Okay, so what about this crazy idea of a painting being a visual cipher to decode this film's visual language? And what in the world is visual language anyway? 

Well, to answer the second question first: to my mind visual language is the unique expression of visual design choices that permeate a work of art. It is the unique visual fingerprint, which in the case of a film is generally the product of how the creative crew (cinematographer, set designer, costumer, art director, and so on), all serve or inform a director's vision. 

I will go into more examples of visual language in a future post, but for this one I am proposing that the design choices in this painting act as a blueprint for the unique visual language that carries through almost every shot of the film.


Now there might be some symbolic meaning to the painting itself, what it mainly did for me was change how I looked at every shot of the movie afterwards. The painting is a visual pattern, a relationship of squares that hold some significant yet unknown relationship to each other. To me they almost felt like post-it notes, or index cards pinned together on a bulletin board, the meaning of their relationship indecipherable simply because the cards are blank. 

Okay, a bit of a stretch I’ll admit. But in the following sequence of a conversation that sets in motion the mystery of the mole who Smiley must uncover, look what we are shown on this phone booth: squares upon squares on the glass--more post-its, cards, notes, what have you, all blank, at least from our view.
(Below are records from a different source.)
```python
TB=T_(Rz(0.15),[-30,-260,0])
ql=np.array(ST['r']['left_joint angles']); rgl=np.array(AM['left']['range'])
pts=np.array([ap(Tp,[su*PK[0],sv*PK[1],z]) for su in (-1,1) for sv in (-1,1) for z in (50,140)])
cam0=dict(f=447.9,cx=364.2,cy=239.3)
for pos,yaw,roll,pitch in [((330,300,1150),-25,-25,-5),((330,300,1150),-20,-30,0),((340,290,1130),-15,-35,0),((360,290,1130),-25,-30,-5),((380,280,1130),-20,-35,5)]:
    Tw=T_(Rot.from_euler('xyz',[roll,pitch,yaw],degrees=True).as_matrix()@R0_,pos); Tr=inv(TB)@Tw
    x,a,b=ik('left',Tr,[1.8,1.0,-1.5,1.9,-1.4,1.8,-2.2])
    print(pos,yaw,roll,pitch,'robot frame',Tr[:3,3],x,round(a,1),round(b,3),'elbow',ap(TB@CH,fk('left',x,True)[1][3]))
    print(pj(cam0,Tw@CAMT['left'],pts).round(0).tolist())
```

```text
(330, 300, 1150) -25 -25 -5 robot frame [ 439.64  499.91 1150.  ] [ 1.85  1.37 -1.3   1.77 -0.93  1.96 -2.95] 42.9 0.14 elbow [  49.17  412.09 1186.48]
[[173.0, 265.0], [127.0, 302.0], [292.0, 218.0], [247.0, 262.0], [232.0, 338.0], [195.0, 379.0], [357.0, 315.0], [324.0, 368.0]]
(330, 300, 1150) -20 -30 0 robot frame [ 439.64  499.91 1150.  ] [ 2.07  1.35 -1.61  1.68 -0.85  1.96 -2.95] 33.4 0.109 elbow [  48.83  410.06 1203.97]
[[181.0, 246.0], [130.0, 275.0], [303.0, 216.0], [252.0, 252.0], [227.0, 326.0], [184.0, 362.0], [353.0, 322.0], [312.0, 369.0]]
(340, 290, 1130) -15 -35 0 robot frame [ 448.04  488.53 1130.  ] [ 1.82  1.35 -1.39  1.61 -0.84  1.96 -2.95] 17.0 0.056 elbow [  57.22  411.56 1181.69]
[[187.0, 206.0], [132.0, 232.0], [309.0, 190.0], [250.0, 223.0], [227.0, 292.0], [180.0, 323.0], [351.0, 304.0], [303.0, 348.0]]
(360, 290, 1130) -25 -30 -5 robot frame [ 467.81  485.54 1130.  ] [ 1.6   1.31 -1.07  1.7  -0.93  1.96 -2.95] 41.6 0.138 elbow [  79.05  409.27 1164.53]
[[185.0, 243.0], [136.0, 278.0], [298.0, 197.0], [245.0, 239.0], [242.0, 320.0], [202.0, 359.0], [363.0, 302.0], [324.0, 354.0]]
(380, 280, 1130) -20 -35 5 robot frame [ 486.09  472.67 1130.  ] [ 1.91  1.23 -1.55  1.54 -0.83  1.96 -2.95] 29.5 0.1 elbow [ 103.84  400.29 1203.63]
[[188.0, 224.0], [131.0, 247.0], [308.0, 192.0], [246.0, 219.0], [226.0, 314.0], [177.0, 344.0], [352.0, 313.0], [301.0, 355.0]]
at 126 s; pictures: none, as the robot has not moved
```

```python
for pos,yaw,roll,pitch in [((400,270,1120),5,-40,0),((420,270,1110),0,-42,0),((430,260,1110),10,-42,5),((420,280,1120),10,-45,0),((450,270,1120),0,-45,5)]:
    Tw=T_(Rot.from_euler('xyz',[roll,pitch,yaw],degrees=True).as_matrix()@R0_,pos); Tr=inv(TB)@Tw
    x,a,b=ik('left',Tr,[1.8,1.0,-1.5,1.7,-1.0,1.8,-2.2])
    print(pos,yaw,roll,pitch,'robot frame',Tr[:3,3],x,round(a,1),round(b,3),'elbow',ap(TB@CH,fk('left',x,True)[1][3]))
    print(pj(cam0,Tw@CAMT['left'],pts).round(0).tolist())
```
While the cards serve a purpose of masking the identity of the caller, this could have been easily achieved with a different camera angle or with obscured glass. By the third shot the notes on the glass are so prominent it's hard to imagine they don't hold some greater significance.









In the intercutting between these callers, note how the camera in the office gradually swings around and settles on a flat composition with the speaker framed against the wall. I'll touch more on this camera and staging choice shortly.

As an artist and writer, the papers on the phone booth present a pattern I’m familiar with: an array of thumbnails to find the right composition; an array of index cards to find the right story structure; bits and pieces of imagery and story to find a larger context.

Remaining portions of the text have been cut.